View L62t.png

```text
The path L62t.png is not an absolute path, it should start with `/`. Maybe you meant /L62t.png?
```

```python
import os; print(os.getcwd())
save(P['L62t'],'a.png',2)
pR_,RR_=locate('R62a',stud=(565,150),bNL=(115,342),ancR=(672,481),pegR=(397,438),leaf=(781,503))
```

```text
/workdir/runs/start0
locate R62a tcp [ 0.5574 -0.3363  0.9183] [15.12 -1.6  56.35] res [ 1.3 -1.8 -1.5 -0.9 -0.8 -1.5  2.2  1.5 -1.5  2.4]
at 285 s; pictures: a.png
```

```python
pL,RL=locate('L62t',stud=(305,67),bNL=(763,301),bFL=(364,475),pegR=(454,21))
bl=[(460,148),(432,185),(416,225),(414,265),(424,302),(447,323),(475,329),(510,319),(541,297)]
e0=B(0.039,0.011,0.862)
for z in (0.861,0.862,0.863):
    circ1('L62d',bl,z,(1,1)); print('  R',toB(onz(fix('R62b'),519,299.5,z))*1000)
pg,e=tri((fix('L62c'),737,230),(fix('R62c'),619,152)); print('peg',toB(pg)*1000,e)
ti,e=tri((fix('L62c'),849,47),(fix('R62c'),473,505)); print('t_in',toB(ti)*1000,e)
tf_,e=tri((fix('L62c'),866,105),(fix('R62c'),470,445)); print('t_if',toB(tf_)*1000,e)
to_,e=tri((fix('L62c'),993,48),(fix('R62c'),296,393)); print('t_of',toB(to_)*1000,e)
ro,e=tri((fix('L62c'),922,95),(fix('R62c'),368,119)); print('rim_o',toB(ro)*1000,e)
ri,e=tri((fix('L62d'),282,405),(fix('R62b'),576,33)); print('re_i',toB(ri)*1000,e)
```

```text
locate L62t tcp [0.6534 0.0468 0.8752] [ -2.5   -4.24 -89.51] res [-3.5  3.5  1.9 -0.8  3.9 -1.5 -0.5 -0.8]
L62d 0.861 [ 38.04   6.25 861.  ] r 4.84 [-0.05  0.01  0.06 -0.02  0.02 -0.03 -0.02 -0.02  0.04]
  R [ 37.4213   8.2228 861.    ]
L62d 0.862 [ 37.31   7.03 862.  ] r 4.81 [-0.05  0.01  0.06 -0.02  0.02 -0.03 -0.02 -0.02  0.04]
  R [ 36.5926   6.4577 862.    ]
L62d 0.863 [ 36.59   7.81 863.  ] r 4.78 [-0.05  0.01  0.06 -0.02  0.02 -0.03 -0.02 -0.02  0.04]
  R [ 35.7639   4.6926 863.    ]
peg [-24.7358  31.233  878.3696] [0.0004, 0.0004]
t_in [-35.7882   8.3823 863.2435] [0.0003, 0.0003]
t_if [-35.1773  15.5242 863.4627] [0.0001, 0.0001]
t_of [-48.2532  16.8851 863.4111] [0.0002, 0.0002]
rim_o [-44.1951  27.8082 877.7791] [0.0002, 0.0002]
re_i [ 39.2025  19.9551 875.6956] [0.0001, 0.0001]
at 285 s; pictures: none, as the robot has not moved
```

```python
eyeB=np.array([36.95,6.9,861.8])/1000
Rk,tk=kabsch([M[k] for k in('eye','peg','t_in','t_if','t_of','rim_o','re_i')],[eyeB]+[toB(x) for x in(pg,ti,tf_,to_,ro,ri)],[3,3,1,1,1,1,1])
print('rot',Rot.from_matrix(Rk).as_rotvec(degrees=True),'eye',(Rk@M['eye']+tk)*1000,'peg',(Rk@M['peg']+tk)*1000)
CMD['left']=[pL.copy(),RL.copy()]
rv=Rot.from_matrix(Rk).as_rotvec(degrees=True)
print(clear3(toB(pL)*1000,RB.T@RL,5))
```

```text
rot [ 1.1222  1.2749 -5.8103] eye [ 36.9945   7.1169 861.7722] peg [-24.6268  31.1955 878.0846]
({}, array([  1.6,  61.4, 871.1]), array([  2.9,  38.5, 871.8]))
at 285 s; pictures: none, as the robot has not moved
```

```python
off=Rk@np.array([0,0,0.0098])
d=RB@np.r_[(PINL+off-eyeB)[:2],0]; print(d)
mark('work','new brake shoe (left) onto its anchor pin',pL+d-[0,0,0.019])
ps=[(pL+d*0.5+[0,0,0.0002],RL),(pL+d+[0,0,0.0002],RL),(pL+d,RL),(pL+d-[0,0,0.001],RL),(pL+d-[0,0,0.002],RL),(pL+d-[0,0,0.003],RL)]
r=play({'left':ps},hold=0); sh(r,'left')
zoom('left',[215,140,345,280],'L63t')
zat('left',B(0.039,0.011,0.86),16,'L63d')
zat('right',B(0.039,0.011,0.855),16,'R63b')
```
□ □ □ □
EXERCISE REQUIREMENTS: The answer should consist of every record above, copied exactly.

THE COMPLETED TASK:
View L62t.png

```text
The path L62t.png is not an absolute path, it should start with `/`. Maybe you meant /L62t.png?
```

```python
import os; print(os.getcwd())
save(P['L62t'],'a.png',2)
pR_,RR_=locate('R62a',stud=(565,150),bNL=(115,342),ancR=(672,481),pegR=(397,438),leaf=(781,503))
```

```text
/workdir/runs/start0
locate R62a tcp [ 0.5574 -0.3363  0.9183] [15.12 -1.6  56.35] res [ 1.3 -1.8 -1.5 -0.9 -0.8 -1.5  2.2  1.5 -1.5  2.4]
at 285 s; pictures: a.png
```

```python
pL,RL=locate('L62t',stud=(305,67),bNL=(763,301),bFL=(364,475),pegR=(454,21))
bl=[(460,148),(432,185),(416,225),(414,265),(424,302),(447,323),(475,329),(510,319),(541,297)]
e0=B(0.039,0.011,0.862)
for z in (0.861,0.862,0.863):
    circ1('L62d',bl,z,(1,1)); print('  R',toB(onz(fix('R62b'),519,299.5,z))*1000)
pg,e=tri((fix('L62c'),737,230),(fix('R62c'),619,152)); print('peg',toB(pg)*1000,e)
ti,e=tri((fix('L62c'),849,47),(fix('R62c'),473,505)); print('t_in',toB(ti)*1000,e)
tf_,e=tri((fix('L62c'),866,105),(fix('R62c'),470,445)); print('t_if',toB(tf_)*1000,e)
to_,e=tri((fix('L62c'),993,48),(fix('R62c'),296,393)); print('t_of',toB(to_)*1000,e)
ro,e=tri((fix('L62c'),922,95),(fix('R62c'),368,119)); print('rim_o',toB(ro)*1000,e)
ri,e=tri((fix('L62d'),282,405),(fix('R62b'),576,33)); print('re_i',toB(ri)*1000,e)
```

```text
locate L62t tcp [0.6534 0.0468 0.8752] [ -2.5   -4.24 -89.51] res [-3.5  3.5  1.9 -0.8  3.9 -1.5 -0.5 -0.8]
L62d 0.861 [ 38.04   6.25 861.  ] r 4.84 [-0.05  0.01  0.06 -0.02  0.02 -0.03 -0.02 -0.02  0.04]
  R [ 37.4213   8.2228 861.    ]
L62d 0.862 [ 37.31   7.03 862.  ] r 4.81 [-0.05  0.01  0.06 -0.02  0.02 -0.03 -0.02 -0.02  0.04]
  R [ 36.5926   6.4577 862.    ]
L62d 0.863 [ 36.59   7.81 863.  ] r 4.78 [-0.05  0.01  0.06 -0.02  0.02 -0.03 -0.02 -0.02  0.04]
  R [ 35.7639   4.6926 863.    ]
peg [-24.7358  31.233  878.3696] [0.0004, 0.0004]
t_in [-35.7882   8.3823 863.2435] [0.0003, 0.0003]
t_if [-35.1773  15.5242 863.4627] [0.0001, 0.0001]
t_of [-48.2532  16.8851 863.4111] [0.0002, 0.0002]
rim_o [-44.1951  27.8082 877.7791] [0.0002, 0.0002]
re_i [ 39.2025  19.9551 875.6956] [0.0001, 0.0001]
at 285 s; pictures: none, as the robot has not moved
```

```python
eyeB=np.array([36.95,6.9,861.8])/1000
Rk,tk=kabsch([M[k] for k in('eye','peg','t_in','t_if','t_of','rim_o','re_i')],[eyeB]+[toB(x) for x in(pg,ti,tf_,to_,ro,ri)],[3,3,1,1,1,1,1])
print('rot',Rot.from_matrix(Rk).as_rotvec(degrees=True),'eye',(Rk@M['eye']+tk)*1000,'peg',(Rk@M['peg']+tk)*1000)
CMD['left']=[pL.copy(),RL.copy()]
rv=Rot.from_matrix(Rk).as_rotvec(degrees=True)
print(clear3(toB(pL)*1000,RB.T@RL,5))
```

```text
rot [ 1.1222  1.2749 -5.8103] eye [ 36.9945   7.1169 861.7722] peg [-24.6268  31.1955 878.0846]
({}, array([  1.6,  61.4, 871.1]), array([  2.9,  38.5, 871.8]))
at 285 s; pictures: none, as the robot has not moved
```

```python
off=Rk@np.array([0,0,0.0098])
d=RB@np.r_[(PINL+off-eyeB)[:2],0]; print(d)
mark('work','new brake shoe (left) onto its anchor pin',pL+d-[0,0,0.019])
ps=[(pL+d*0.5+[0,0,0.0002],RL),(pL+d+[0,0,0.0002],RL),(pL+d,RL),(pL+d-[0,0,0.001],RL),(pL+d-[0,0,0.002],RL),(pL+d-[0,0,0.003],RL)]
r=play({'left':ps},hold=0); sh(r,'left')
zoom('left',[215,140,345,280],'L63t')
zat('left',B(0.039,0.011,0.86),16,'L63d')
zat('right',B(0.039,0.011,0.855),16,'R63b')
```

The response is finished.